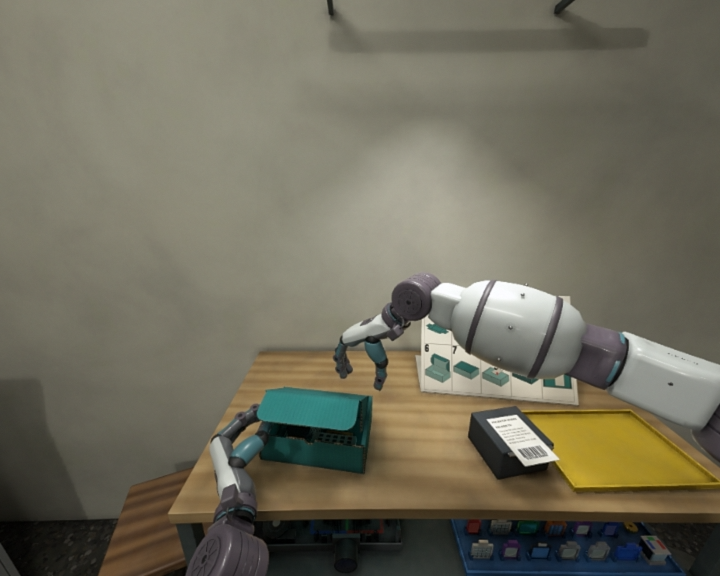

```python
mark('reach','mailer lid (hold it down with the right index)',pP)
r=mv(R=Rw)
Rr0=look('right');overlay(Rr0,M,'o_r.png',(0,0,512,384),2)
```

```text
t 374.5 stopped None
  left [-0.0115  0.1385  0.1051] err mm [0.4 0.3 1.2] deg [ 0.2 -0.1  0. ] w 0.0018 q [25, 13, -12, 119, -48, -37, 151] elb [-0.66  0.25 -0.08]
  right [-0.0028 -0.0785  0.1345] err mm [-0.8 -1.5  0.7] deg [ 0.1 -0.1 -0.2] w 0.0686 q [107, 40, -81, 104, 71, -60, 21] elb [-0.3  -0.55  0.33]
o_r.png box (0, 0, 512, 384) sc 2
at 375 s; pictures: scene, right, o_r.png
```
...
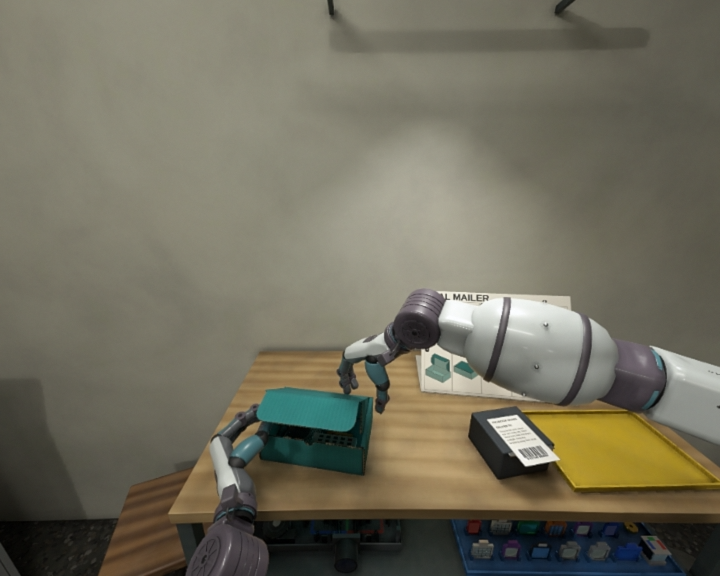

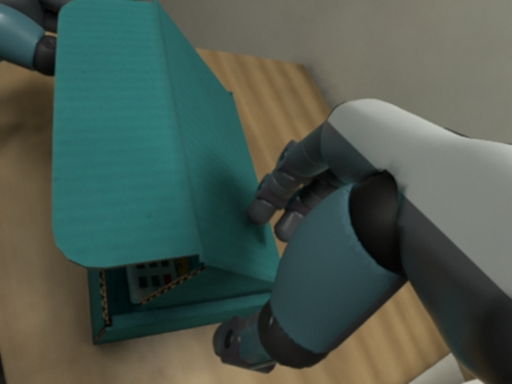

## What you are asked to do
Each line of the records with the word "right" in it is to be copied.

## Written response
mark('reach','mailer lid (hold it down with the right index)',pP)
Rr0=look('right');overlay(Rr0,M,'o_r.png',(0,0,512,384),2)
  right [-0.0028 -0.0785  0.1345] err mm [-0.8 -1.5  0.7] deg [ 0.1 -0.1 -0.2] w 0.0686 q [107, 40, -81, 104, 71, -60, 21] elb [-0.3  -0.55  0.33]
at 375 s; pictures: scene, right, o_r.png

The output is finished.